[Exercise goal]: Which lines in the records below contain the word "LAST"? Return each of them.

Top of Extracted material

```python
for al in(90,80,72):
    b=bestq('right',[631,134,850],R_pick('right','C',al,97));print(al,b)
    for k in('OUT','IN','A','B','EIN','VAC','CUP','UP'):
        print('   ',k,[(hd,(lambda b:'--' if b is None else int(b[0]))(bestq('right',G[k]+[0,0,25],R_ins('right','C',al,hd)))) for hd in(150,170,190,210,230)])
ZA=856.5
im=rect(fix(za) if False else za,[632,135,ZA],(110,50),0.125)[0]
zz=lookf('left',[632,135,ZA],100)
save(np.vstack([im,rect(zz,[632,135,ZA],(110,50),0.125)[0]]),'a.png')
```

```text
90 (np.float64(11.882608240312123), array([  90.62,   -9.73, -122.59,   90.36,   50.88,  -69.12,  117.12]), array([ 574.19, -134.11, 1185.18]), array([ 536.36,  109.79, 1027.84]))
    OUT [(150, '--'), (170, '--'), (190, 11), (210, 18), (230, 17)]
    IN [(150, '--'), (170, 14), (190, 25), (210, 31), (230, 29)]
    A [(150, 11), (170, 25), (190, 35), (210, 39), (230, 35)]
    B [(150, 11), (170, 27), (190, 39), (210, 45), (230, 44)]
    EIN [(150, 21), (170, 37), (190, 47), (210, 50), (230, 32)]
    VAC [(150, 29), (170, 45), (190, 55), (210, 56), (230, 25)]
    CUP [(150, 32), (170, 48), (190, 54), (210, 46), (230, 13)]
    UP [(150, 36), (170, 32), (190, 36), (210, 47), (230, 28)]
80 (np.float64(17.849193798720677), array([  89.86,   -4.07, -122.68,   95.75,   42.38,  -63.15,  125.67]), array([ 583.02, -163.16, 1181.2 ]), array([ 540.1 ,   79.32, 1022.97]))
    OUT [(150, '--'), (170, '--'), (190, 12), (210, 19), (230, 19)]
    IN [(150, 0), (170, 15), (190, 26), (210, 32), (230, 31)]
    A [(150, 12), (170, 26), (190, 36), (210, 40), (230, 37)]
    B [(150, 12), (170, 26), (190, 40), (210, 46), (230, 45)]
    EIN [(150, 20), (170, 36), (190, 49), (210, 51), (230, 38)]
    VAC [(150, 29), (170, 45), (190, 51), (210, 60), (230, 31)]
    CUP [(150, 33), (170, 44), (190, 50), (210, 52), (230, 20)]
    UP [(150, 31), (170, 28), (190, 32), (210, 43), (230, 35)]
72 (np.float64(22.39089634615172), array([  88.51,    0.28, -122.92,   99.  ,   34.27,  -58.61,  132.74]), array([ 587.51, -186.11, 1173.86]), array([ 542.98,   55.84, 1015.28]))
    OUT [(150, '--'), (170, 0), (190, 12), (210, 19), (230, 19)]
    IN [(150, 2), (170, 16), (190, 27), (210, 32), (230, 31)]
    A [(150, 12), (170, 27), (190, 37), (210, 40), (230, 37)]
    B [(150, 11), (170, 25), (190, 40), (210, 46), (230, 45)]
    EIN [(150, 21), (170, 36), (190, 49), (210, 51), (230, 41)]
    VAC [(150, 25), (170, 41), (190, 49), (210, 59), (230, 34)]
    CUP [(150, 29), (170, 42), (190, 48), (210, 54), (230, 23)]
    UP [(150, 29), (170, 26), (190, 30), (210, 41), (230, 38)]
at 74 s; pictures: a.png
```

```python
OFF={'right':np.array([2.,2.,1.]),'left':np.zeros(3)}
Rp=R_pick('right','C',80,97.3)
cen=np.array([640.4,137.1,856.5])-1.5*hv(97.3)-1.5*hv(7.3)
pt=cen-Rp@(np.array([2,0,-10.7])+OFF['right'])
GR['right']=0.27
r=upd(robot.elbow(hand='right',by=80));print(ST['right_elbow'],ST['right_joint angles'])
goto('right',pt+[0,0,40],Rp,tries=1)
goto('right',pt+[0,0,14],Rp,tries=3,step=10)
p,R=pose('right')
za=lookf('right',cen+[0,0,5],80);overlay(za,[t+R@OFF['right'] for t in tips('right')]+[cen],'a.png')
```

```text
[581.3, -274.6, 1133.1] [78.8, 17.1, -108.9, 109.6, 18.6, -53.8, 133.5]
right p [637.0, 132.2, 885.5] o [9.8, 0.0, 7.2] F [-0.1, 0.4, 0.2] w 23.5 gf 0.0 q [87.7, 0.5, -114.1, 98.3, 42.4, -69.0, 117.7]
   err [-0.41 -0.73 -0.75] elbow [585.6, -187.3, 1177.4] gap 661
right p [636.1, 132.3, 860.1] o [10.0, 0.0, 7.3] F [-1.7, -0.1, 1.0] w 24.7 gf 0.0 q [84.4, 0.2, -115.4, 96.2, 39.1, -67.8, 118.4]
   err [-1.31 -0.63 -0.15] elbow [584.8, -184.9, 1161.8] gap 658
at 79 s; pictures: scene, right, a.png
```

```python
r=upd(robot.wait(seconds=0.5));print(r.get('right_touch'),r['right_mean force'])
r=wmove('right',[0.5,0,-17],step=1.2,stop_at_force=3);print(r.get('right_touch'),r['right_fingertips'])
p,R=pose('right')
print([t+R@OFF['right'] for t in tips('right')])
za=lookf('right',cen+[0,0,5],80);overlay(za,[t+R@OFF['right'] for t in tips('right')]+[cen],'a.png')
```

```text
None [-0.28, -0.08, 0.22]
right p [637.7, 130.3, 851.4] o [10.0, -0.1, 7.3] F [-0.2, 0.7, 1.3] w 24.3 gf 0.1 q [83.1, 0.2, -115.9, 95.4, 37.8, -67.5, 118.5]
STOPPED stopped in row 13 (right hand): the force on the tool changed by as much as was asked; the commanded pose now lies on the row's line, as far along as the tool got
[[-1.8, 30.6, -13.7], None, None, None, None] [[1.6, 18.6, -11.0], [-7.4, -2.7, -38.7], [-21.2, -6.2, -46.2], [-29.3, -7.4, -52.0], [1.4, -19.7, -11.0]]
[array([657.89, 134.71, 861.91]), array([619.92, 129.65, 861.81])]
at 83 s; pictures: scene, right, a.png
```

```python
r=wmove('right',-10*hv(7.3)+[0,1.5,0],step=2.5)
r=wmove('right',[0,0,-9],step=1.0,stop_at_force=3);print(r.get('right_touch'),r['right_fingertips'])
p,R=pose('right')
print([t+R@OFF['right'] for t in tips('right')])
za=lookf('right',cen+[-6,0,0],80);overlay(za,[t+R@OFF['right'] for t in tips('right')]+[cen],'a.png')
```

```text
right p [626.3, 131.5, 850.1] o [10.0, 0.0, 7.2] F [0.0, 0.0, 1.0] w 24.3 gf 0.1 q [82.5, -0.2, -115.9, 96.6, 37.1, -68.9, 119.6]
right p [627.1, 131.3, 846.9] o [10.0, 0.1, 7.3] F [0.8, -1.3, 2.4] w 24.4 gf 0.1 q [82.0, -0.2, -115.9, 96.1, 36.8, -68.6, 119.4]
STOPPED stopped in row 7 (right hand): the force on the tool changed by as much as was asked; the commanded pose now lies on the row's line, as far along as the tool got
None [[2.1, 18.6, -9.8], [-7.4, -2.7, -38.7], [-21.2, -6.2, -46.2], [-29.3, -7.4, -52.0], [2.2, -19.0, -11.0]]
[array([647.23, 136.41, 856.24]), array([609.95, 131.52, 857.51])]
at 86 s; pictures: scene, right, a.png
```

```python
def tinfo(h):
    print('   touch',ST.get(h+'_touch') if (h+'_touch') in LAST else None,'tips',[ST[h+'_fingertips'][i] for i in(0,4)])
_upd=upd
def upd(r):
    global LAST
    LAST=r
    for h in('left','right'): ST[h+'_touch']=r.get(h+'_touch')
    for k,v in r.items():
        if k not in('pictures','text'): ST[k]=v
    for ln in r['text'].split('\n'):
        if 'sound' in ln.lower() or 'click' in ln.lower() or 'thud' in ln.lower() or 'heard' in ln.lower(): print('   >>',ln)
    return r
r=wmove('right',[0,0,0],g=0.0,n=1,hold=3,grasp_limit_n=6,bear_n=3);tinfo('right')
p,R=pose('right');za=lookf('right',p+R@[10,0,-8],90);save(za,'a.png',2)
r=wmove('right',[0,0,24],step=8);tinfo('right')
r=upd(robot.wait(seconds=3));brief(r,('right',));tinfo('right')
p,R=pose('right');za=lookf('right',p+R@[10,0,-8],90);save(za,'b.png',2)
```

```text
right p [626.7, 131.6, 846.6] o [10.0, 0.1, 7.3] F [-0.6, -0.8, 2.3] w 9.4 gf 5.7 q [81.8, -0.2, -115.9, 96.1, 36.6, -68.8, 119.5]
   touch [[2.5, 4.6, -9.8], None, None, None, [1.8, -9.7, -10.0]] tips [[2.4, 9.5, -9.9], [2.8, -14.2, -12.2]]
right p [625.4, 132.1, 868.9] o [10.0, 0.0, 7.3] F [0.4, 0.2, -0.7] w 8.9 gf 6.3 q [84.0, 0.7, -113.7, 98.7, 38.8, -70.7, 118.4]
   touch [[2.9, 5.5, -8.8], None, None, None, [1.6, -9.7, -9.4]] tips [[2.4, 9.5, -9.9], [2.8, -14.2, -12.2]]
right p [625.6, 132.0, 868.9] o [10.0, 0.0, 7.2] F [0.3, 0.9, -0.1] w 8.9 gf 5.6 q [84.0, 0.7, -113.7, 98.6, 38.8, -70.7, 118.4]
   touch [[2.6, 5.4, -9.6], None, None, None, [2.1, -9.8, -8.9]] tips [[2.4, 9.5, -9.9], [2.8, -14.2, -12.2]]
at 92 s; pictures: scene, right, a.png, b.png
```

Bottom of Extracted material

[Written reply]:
    print('   touch',ST.get(h+'_touch') if (h+'_touch') in LAST else None,'tips',[ST[h+'_fingertips'][i] for i in(0,4)])
    global LAST
    LAST=r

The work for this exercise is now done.